For syntax help and guidelines, refer to the Canonical style guides.
In structuring, the documentation employs the Diátaxis approach.
To run the documentation locally before submitting your changes:
make run
Automatic checks¶
GitHub runs automatic checks on the documentation to verify spelling, validate links and suggest inclusive language.
You can (and should) run the same checks locally:
make spelling
make linkcheck
make woke
How to refer to the project¶
When you contribute documentation to the project, refer to the tooling as “12-factor app support” or “12-factor framework support”. If you contribute to the documentation on Charmcraft or Rockcraft, specify that the tooling is natively supported in Charmcraft or Rockcraft respectively.
Optionally, if you are contributing documentation that’s specific to a single framework (such as Flask), you can refer to the tooling as “Flask app support” or “Flask framework support”.
Canonical Open Documentation Academy¶
The Canonical Open Documentation Academy (CODA) is a place where writers and developers give hands-on help and mentoring to anyone wanting to participate in open source. It’s an initiative led by the documentation team at Canonical.
CODA provides:
A space to debut in the open source community
Guidance in choosing a first task in an open source project
Direct support for contributions in open source projects
Skill development in documentation and writing
Contributors gain experience with open source software, add to their professional portfolio, connect with like-minded people, and receive recognition for giving back.
We contribute issues to the CODA repository that you can volunteer for and complete. These issues touch documentation in this repository, canonical/rockcraft, and canonical/charmcraft. Before submitting your changes, review and follow the contributing guidelines in the specific repository.
See also
Code¶
Note
See CONTRIBUTING.md for more information on contributing to the source code.
Formatting and linting¶
This project uses tox for managing test environments. There are some pre-configured environments
that can be used for linting and formatting code when you’re preparing contributions to the charm:
tox: Executes all of the basic checks and tests (lint,unit,static, andcoverage-report).tox -e fmt: Runs formatting usingblackandisort.tox -e lint: Runs a range of static code analysis to check the code.tox -e static: Runs other checks such asbanditfor security issues.
Structure¶
Check linked code elements: Check that coupled code elements, files and directories are adjacent.
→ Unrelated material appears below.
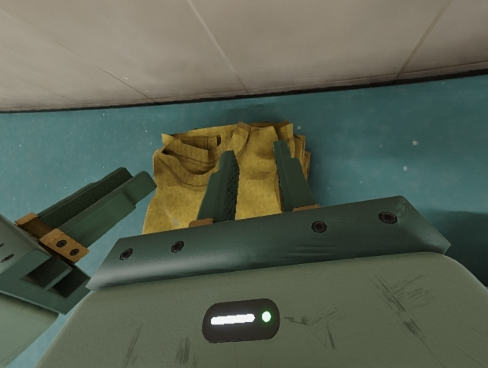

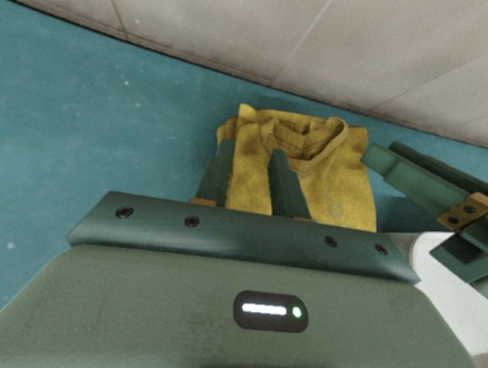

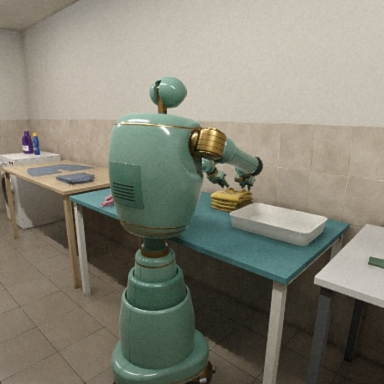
For instance, store test data close to the corresponding test code.
Group variable declaration and initialization: Declare and initialize variables together to improve code organization and readability.
Split large expressions: Break down large expressions into smaller self-explanatory parts. Use multiple variables where appropriate to make the code more understandable and choose names that reflect their purpose.
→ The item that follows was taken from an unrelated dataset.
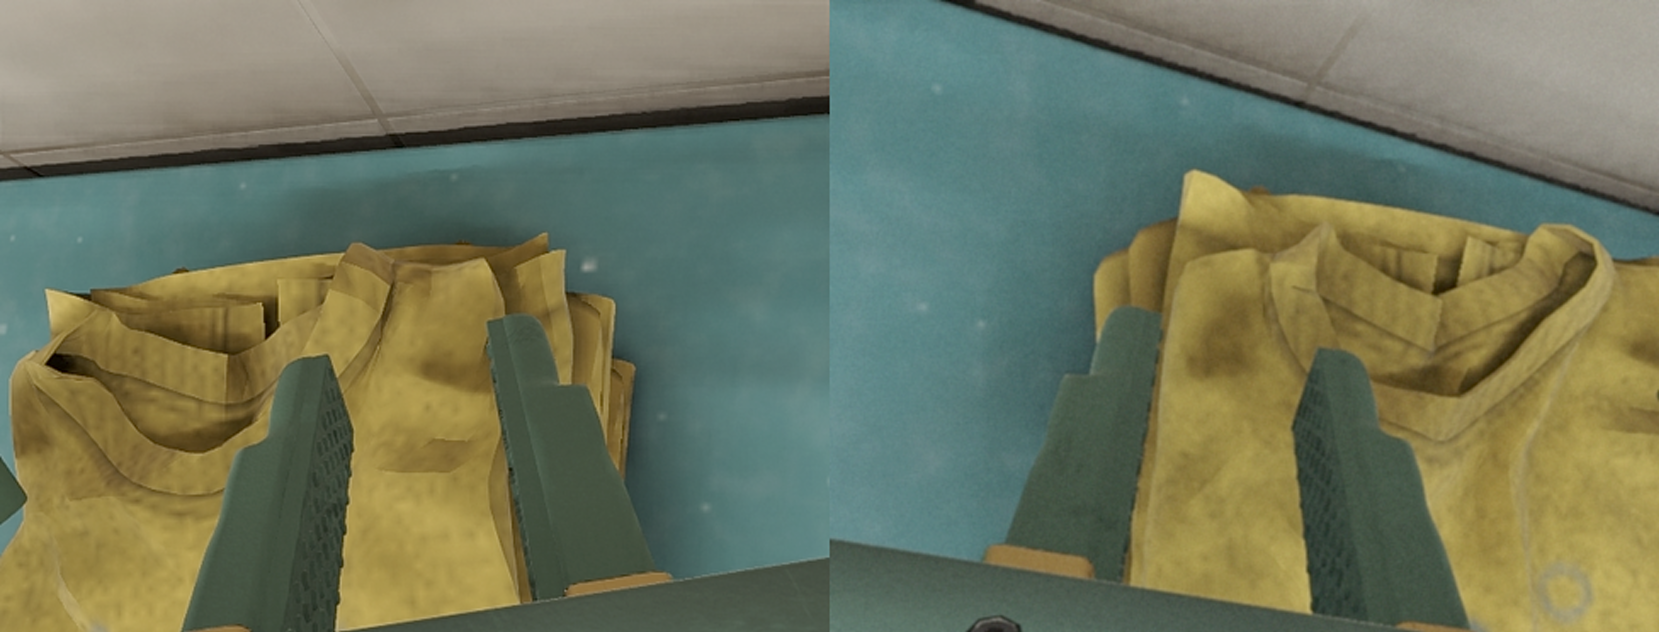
Use blank lines for logical separation: Insert a blank line between two logically separate sections of code. This improves its structure and makes it easier to understand.
Avoid nested conditions: Avoid nesting conditions to improve readability and maintainability.
Remove dead code and redundant comments: Drop unused or obsolete code and comments. This promotes a cleaner code base and reduces confusion.
Normalize symmetries: Treat identical operations consistently, using a uniform approach. This also improves consistency and readability.